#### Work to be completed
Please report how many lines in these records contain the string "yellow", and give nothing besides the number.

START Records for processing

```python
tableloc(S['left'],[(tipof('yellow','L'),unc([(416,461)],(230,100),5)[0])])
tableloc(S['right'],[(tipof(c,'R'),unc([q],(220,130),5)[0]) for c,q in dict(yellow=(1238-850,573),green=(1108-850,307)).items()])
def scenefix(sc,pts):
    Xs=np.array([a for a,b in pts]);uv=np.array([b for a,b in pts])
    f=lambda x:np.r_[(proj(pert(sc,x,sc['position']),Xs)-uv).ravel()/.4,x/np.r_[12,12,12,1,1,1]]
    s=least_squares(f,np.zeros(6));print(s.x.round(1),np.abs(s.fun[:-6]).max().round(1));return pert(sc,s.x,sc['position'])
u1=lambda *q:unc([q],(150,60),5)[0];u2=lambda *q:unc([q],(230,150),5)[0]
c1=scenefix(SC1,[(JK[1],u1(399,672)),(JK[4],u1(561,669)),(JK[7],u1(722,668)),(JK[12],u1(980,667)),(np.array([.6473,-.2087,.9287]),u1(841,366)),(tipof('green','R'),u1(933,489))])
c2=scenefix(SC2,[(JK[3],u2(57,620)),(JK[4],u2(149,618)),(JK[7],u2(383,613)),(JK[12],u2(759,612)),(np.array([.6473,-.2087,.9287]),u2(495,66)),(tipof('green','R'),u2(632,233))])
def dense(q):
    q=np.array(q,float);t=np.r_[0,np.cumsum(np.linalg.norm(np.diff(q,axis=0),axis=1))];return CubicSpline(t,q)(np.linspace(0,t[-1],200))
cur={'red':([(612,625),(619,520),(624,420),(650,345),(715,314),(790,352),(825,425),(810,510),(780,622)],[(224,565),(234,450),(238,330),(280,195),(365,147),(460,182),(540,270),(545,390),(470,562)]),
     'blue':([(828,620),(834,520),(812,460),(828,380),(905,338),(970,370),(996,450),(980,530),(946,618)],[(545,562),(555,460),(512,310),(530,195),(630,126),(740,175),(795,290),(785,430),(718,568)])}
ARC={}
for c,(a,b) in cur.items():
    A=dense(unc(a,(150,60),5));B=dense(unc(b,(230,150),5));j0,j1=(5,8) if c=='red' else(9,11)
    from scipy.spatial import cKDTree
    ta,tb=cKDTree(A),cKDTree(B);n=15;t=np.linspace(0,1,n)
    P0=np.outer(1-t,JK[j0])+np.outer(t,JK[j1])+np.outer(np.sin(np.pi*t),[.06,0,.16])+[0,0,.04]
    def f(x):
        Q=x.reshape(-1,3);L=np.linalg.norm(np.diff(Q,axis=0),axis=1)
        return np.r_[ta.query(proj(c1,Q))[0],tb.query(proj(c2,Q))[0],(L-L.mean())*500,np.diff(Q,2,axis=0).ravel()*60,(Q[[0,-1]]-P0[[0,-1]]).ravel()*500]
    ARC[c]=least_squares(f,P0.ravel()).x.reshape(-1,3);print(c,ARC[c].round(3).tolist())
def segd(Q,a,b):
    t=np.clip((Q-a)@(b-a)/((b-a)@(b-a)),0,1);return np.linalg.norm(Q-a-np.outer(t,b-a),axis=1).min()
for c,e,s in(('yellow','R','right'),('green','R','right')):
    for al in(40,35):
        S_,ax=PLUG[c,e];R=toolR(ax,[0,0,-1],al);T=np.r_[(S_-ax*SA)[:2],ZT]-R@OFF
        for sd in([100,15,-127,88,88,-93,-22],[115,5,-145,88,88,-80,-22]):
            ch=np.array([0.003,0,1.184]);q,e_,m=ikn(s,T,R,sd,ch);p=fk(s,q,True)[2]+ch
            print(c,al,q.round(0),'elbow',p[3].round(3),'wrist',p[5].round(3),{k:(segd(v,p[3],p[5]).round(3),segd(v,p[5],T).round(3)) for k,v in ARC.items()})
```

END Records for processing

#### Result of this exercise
3